The Meaning of Love and Devotion

The concept of love and devotion in wedding vows goes beyond just romantic love. It encompasses a deep sense of respect, admiration, and dedication to one's partner. It is a promise to choose each other every day, to be there through thick and thin, and to put the relationship first.

Expressing Love and Devotion in Vows

When writing wedding vows, couples often express their love and devotion through heartfelt words and promises. Some choose to speak of their unique love story, recalling how they fell in love and the impact their partner has had on their life. For example:

> "I thought I knew everything before I met you, then I met you and I realized I didn't know anything—not until we fell in love."

Others may focus on the qualities they admire in their partner and how they make them a better person:

> "I admire you and look up to you for all the good you bring to this great big world. Your thoughtfulness touches everyone's life you are a part of. I am the richest person to have you by my side."

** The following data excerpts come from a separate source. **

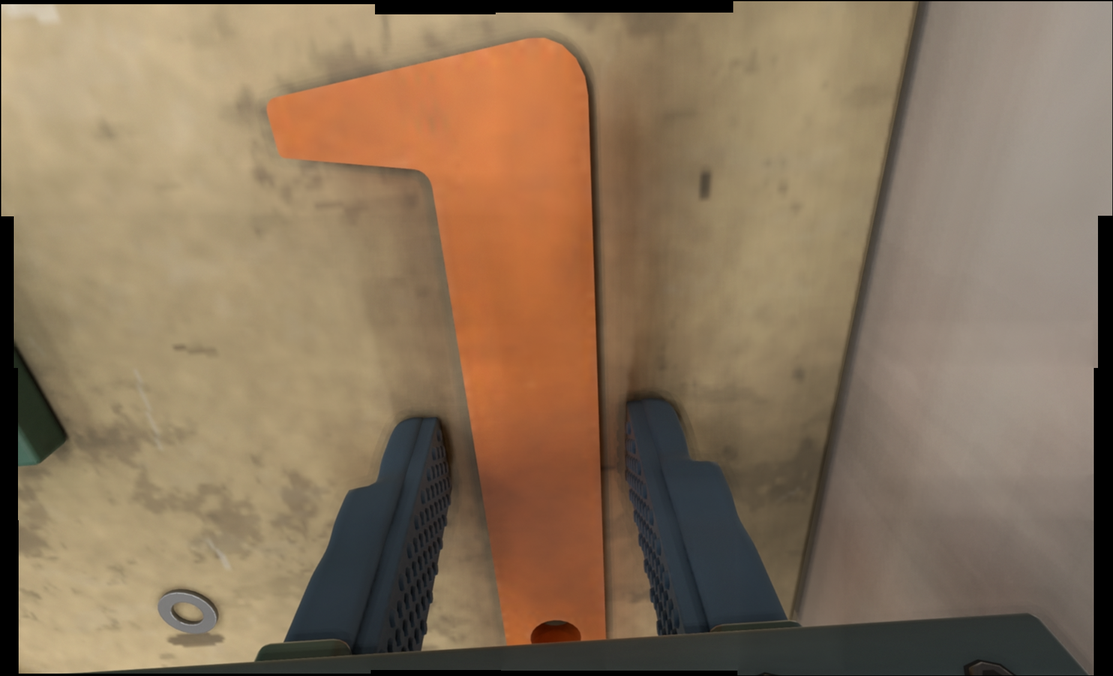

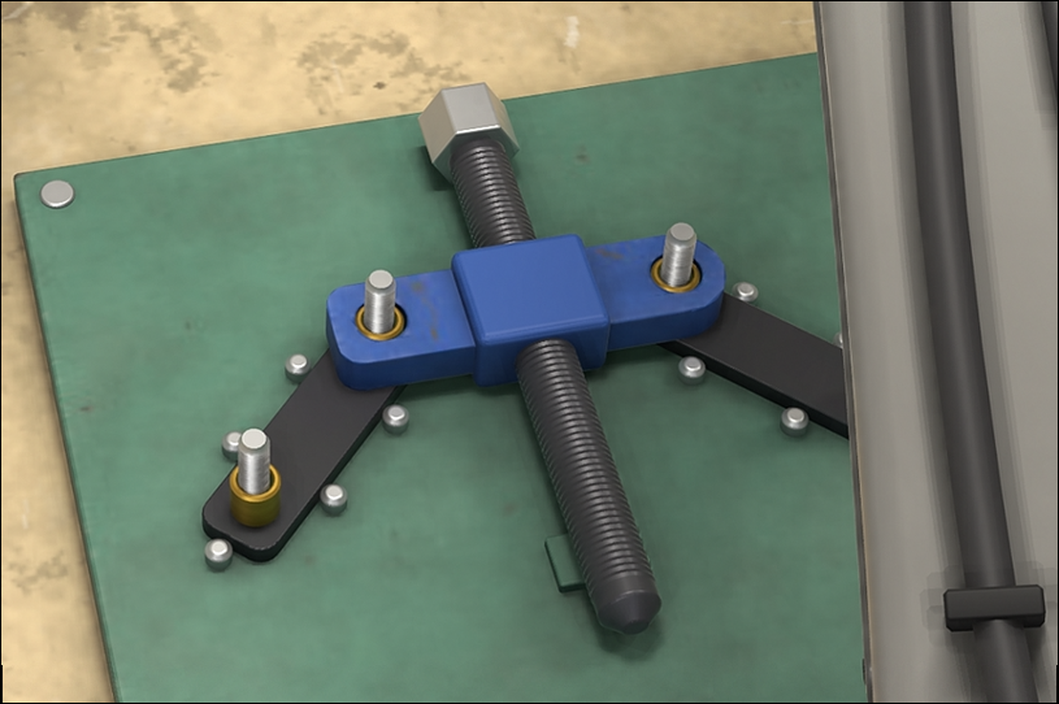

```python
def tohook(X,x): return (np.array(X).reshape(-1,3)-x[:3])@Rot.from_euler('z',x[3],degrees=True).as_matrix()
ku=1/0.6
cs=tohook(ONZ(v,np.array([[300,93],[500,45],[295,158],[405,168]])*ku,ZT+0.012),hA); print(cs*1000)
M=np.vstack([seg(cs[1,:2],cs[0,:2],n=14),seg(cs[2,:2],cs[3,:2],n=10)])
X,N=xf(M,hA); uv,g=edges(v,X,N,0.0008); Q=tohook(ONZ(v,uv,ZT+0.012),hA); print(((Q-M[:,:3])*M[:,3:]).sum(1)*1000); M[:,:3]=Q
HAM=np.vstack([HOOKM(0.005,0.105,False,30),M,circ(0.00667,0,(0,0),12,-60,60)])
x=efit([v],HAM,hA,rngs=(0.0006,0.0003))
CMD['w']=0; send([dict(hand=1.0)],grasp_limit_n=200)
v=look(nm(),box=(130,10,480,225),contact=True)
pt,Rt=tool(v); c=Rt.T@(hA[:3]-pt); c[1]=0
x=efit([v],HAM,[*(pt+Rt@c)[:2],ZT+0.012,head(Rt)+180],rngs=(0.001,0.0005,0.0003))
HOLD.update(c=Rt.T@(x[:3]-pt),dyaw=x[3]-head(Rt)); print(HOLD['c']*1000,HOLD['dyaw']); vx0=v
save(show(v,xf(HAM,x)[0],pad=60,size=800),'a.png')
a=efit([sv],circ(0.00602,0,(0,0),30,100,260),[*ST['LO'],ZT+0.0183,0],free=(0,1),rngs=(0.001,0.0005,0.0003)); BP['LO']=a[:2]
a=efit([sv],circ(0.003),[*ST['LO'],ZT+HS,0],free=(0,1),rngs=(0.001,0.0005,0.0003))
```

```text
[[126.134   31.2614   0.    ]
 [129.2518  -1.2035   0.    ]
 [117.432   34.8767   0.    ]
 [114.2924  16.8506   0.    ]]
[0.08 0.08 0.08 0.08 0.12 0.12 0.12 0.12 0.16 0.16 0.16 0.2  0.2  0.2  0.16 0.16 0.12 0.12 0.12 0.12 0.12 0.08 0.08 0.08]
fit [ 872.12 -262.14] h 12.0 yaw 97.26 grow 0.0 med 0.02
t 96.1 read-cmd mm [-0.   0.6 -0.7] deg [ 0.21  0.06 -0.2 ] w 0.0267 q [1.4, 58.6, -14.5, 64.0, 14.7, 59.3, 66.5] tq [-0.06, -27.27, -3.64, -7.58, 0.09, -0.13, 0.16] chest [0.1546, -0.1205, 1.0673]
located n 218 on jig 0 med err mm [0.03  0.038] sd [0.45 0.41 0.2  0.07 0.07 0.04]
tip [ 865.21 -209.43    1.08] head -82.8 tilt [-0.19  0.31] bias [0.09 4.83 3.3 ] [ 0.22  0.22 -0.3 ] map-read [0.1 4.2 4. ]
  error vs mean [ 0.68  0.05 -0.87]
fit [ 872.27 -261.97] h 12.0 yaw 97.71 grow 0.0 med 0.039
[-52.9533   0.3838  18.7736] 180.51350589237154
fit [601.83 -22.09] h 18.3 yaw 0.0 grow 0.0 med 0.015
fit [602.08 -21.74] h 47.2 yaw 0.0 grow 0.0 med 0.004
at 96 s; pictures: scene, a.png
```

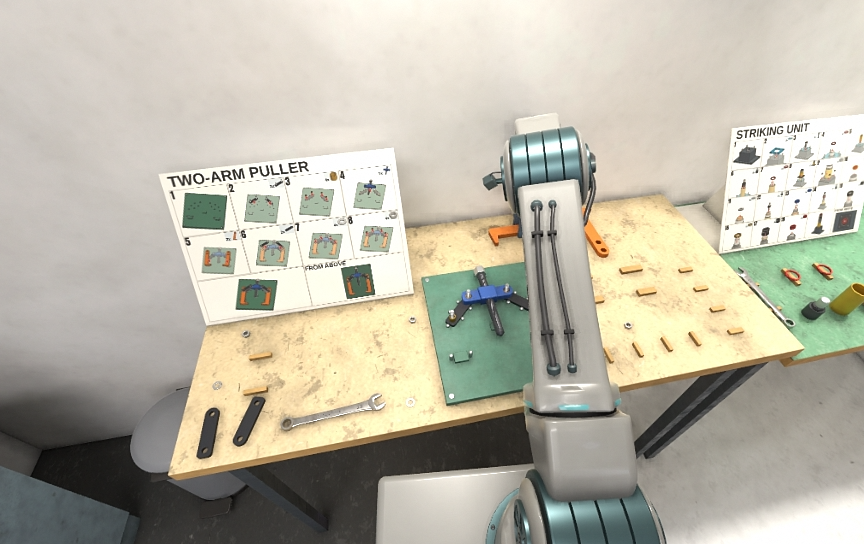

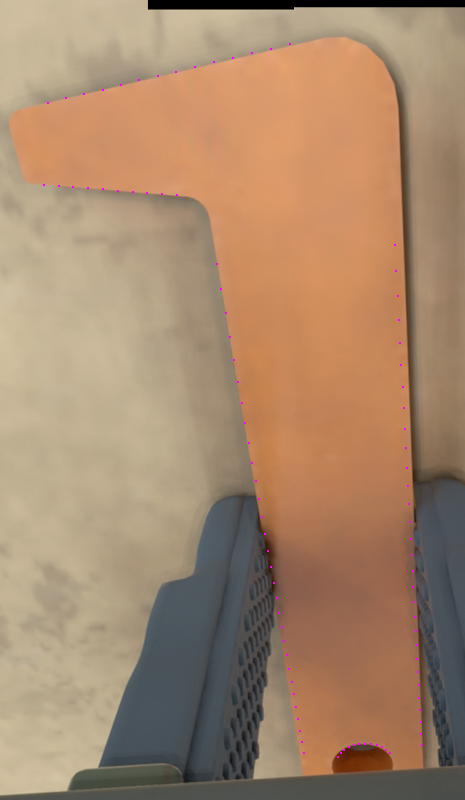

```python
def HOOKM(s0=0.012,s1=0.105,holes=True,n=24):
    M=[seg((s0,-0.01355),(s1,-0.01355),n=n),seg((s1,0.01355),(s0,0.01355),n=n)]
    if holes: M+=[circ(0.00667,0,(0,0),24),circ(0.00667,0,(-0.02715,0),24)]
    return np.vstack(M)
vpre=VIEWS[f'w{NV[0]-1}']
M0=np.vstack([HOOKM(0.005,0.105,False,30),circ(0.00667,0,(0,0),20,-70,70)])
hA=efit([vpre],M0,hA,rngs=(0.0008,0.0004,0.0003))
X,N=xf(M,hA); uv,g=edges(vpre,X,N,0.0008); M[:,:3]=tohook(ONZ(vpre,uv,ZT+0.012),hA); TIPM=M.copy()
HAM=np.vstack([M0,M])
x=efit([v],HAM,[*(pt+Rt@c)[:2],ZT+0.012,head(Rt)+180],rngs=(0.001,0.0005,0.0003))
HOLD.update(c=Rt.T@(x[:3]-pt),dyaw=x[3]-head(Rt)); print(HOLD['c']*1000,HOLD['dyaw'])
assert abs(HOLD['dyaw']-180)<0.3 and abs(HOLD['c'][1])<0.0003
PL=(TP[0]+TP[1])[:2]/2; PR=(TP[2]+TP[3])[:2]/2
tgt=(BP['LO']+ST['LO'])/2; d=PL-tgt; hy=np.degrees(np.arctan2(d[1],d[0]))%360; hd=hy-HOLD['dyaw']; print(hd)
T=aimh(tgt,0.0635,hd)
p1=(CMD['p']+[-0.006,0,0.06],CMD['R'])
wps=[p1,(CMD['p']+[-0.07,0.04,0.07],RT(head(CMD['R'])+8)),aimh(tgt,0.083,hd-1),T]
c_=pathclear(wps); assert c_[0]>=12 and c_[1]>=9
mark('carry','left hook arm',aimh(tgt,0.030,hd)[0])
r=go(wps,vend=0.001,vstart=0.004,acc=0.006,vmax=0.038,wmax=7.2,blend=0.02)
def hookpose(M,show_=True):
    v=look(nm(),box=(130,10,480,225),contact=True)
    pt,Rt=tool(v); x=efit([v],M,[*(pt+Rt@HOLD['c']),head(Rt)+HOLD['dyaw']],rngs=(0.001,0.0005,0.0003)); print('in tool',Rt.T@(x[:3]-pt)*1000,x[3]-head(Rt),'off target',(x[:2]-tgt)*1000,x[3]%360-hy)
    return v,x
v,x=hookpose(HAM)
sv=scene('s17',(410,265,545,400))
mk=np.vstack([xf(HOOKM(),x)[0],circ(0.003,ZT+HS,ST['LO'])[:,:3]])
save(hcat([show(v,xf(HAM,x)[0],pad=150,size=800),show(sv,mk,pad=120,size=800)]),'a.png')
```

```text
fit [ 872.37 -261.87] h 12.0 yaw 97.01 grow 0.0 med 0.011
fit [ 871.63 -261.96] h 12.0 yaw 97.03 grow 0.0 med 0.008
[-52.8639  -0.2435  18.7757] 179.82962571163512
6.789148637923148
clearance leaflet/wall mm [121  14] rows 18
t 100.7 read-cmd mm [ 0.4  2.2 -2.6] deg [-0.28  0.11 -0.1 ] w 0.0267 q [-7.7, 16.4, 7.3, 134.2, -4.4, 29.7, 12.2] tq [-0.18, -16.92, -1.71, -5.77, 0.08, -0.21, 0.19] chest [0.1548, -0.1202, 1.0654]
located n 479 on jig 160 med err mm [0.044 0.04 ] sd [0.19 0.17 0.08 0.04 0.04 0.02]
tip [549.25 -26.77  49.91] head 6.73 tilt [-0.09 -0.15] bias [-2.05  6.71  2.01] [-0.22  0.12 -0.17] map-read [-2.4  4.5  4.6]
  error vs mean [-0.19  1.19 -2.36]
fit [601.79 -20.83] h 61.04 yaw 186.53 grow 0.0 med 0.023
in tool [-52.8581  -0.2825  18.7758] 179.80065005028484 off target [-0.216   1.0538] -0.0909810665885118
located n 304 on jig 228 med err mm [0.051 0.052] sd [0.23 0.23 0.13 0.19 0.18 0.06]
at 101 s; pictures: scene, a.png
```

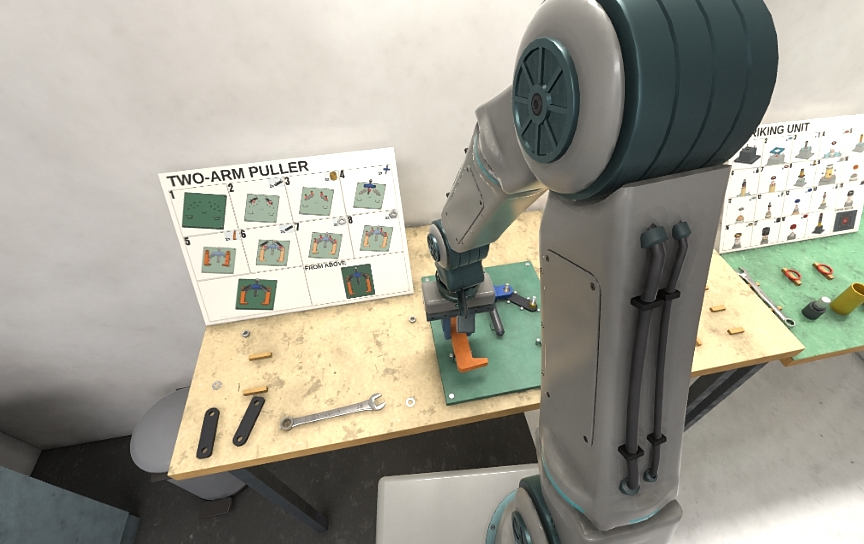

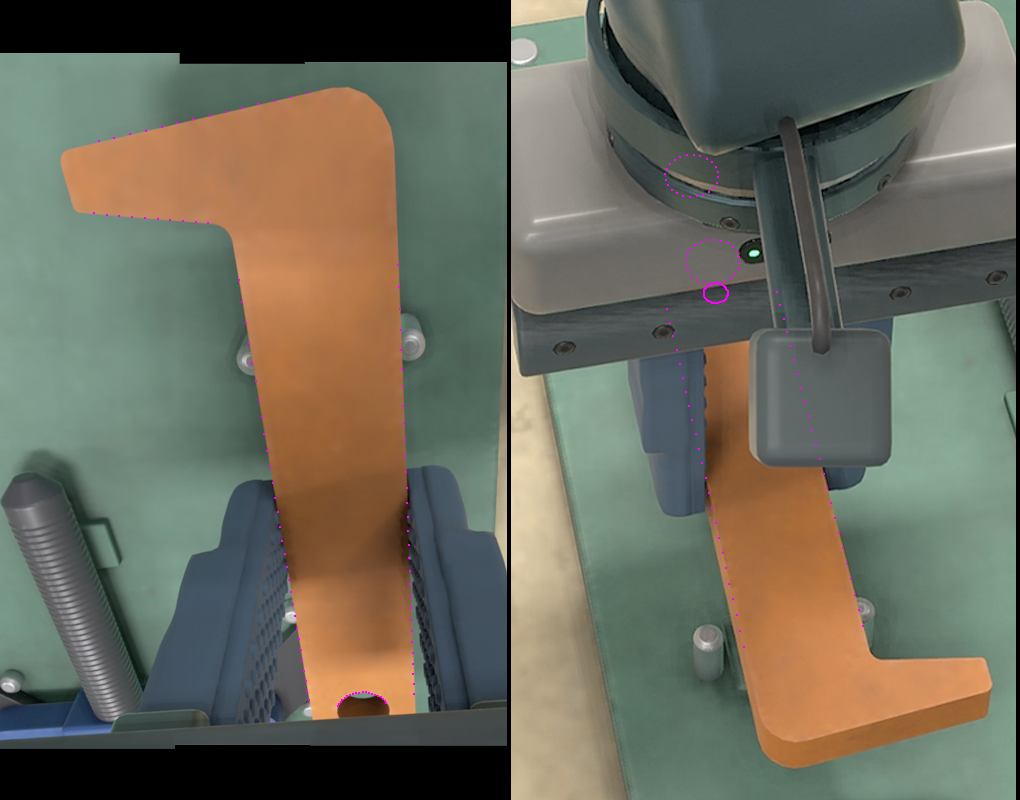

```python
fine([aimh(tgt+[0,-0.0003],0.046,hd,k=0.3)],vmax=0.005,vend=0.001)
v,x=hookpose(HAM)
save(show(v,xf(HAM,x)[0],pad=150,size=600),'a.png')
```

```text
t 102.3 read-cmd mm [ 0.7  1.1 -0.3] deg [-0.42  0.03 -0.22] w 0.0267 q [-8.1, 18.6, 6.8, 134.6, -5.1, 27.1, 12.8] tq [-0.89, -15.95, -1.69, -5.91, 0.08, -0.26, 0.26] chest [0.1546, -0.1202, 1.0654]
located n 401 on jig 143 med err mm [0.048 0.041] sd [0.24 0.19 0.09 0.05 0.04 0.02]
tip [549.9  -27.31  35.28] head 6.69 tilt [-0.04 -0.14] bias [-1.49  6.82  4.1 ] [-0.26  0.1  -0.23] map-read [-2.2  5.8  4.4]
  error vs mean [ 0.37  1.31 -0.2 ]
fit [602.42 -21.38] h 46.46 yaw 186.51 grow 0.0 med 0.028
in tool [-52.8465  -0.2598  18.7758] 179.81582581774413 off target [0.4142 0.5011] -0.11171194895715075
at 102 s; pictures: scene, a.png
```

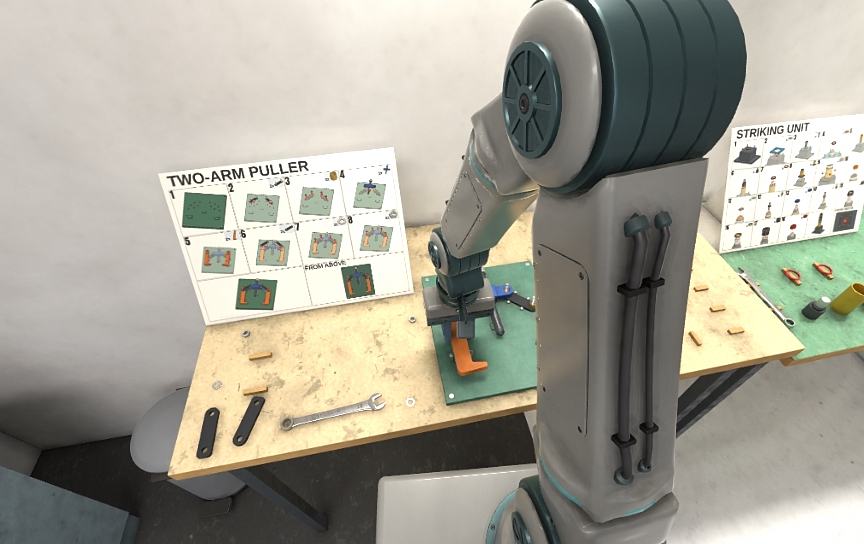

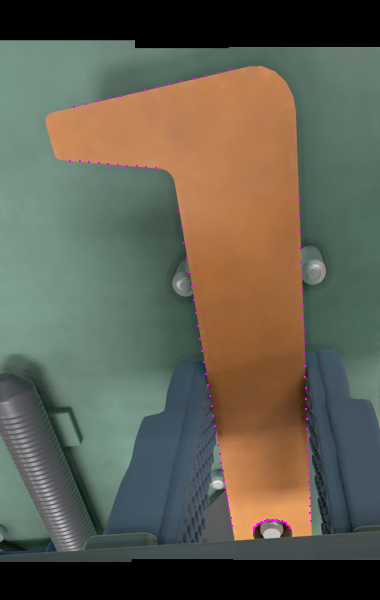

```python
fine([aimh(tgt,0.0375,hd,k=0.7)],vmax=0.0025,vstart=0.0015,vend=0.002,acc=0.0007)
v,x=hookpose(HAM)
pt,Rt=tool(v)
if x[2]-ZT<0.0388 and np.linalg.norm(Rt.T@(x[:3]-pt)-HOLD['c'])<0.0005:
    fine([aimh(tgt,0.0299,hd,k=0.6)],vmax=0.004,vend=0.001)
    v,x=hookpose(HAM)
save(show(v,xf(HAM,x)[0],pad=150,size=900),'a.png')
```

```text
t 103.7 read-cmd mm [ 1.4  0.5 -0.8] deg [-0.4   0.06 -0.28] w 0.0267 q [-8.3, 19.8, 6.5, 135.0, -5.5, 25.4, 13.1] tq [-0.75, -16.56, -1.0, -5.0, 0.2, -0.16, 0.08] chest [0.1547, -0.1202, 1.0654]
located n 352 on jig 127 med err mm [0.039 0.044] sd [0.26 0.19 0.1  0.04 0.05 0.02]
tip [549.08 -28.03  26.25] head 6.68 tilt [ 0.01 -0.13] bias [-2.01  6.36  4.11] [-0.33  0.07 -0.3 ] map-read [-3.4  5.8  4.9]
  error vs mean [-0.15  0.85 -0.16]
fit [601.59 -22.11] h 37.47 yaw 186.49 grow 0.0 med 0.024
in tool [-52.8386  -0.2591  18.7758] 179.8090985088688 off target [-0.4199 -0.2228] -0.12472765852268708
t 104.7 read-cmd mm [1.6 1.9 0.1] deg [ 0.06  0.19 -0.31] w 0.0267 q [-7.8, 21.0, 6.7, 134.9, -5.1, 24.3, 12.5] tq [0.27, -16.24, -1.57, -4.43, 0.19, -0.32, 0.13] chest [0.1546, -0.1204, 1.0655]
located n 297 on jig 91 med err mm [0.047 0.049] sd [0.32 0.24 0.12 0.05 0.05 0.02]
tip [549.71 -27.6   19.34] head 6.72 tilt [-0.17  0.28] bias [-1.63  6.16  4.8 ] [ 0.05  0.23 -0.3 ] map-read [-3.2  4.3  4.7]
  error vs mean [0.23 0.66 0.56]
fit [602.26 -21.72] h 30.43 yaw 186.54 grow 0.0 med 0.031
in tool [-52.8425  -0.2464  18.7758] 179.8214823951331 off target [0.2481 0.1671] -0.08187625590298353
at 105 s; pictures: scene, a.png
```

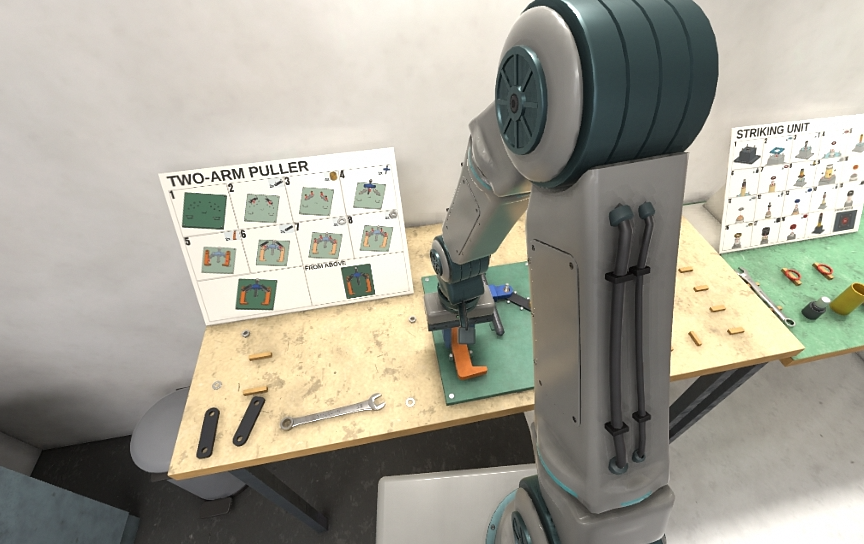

Traditional Vows of Love and Devotion

Traditional wedding vows, such as those from the Book of Common Prayer, also reflect love and devotion in their own way. Phrases like "to have and to hold, from this day forward, for better, for worse, for richer, for poorer, in sickness and in health," speak of a commitment to stand by each other through life's challenges and triumphs.

Soulmate Connections

Some couples choose to emphasise the soulmate aspect of their relationship in their vows, expressing their unwavering love and devotion:

> "I promise that our love is that of soulmates—the blurring of self and the deep entanglement with another. I vow to stay your soulmate, to see and hear you every day."

Devotion in Action

Ultimately, love and devotion are not just words; they are shown through actions and repeated little acts of devotion. As one vow puts it:

> "I could stand here and tell you how much I love you, but those words mean nothing unless they are shown through repeated little acts of devotion, so I promise to show you I love you every day."

In conclusion, love and devotion are integral aspects of wedding vows, and couples can tailor their promises to reflect their unique relationship, experiences, and hopes for the future.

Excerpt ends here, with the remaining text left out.